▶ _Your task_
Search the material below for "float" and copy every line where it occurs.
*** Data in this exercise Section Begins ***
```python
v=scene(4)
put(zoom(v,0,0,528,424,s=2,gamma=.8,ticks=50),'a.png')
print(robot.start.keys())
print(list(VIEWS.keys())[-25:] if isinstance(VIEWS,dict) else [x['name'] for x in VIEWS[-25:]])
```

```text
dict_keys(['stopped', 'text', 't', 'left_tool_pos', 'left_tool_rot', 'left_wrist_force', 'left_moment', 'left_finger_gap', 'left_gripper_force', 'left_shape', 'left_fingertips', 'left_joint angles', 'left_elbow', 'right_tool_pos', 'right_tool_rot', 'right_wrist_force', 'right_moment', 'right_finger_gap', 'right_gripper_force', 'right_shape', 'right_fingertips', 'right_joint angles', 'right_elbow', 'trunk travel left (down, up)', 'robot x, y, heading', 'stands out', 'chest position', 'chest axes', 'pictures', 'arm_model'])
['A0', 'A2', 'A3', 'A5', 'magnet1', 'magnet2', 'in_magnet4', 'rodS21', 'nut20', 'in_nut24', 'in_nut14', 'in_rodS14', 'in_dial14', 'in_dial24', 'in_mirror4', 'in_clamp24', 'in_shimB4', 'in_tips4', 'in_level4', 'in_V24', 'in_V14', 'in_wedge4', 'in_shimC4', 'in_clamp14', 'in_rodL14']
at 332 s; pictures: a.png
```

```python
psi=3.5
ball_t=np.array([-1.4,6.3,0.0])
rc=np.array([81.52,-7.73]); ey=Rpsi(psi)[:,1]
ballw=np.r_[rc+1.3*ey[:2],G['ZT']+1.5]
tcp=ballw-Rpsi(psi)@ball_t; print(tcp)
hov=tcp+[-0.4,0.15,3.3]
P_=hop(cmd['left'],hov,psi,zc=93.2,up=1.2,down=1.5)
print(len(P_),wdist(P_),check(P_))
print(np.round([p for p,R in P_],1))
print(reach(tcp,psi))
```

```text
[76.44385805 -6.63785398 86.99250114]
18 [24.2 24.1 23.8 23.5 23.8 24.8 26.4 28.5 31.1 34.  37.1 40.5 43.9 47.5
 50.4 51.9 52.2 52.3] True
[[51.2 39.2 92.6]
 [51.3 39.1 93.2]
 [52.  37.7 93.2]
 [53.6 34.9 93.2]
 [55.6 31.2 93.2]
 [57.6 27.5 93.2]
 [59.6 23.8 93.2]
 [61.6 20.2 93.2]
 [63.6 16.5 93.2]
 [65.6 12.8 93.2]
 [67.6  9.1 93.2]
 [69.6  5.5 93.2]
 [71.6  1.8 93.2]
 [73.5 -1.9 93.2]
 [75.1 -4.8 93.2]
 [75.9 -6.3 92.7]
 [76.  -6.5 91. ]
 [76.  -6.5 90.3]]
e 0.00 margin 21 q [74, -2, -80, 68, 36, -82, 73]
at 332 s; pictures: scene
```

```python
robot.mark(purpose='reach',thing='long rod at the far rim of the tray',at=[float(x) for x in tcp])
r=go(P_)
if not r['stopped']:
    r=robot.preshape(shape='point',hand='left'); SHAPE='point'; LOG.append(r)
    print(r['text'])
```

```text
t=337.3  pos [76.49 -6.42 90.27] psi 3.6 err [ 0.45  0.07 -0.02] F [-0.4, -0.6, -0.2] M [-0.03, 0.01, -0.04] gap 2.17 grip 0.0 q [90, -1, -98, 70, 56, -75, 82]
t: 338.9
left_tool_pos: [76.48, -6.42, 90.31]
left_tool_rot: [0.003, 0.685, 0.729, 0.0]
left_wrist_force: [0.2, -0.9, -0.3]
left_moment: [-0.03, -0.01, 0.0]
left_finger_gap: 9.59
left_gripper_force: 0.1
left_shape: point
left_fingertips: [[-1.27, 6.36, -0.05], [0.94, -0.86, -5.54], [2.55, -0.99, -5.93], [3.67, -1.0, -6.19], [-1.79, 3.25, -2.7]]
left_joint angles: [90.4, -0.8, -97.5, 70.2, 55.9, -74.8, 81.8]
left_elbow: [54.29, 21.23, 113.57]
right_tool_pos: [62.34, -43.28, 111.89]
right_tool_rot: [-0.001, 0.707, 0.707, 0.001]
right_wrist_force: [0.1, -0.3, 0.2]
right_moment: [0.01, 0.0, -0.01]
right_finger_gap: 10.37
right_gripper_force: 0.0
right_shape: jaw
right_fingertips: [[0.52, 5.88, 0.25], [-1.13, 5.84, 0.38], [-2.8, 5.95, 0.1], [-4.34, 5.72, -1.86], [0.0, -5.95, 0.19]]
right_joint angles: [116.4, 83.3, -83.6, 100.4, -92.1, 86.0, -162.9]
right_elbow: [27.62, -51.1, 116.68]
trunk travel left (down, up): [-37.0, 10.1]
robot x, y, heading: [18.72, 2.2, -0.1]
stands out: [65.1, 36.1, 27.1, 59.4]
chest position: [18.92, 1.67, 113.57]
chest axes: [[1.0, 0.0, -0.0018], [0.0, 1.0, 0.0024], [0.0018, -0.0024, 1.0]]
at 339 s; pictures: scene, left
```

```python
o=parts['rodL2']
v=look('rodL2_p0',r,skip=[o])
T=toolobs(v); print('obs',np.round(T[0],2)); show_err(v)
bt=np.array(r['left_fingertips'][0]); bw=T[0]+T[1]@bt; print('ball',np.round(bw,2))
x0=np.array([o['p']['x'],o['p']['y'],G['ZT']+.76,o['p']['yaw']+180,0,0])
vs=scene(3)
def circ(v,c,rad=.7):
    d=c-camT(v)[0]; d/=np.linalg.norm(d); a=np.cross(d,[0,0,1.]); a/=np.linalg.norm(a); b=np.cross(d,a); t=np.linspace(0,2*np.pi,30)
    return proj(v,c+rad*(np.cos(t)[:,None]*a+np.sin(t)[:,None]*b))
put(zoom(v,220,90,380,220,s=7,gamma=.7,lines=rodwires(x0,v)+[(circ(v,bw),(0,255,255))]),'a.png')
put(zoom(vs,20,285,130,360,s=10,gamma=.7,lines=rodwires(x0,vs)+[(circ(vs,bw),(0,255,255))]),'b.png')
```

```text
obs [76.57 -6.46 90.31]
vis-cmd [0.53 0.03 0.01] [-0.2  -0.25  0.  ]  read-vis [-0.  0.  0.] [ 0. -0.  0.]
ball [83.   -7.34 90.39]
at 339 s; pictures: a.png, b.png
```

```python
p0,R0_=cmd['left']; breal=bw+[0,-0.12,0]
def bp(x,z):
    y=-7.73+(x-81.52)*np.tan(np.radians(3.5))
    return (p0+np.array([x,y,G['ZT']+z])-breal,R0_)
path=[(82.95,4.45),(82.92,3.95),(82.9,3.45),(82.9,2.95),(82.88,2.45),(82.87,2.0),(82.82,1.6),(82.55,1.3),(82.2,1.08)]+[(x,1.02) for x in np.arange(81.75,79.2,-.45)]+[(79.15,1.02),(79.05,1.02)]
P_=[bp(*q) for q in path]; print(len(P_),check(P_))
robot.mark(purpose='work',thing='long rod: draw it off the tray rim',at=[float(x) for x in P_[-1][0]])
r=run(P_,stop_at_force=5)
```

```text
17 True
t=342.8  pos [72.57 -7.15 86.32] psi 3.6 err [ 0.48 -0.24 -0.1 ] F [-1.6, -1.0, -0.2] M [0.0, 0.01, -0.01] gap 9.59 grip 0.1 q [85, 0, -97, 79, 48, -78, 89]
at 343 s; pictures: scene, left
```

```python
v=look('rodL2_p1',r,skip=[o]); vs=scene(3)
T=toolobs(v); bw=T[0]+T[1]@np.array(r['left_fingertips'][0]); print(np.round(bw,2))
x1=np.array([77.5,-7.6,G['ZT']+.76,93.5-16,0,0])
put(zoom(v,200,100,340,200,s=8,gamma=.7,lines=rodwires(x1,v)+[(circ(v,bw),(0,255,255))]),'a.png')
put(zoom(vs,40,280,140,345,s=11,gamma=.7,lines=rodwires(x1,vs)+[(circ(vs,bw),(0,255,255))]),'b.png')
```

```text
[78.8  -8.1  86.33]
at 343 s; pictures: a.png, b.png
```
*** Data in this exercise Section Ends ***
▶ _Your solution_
robot.mark(purpose='reach',thing='long rod at the far rim of the tray',at=[float(x) for x in tcp])
robot.mark(purpose='work',thing='long rod: draw it off the tray rim',at=[float(x) for x in P_[-1][0]])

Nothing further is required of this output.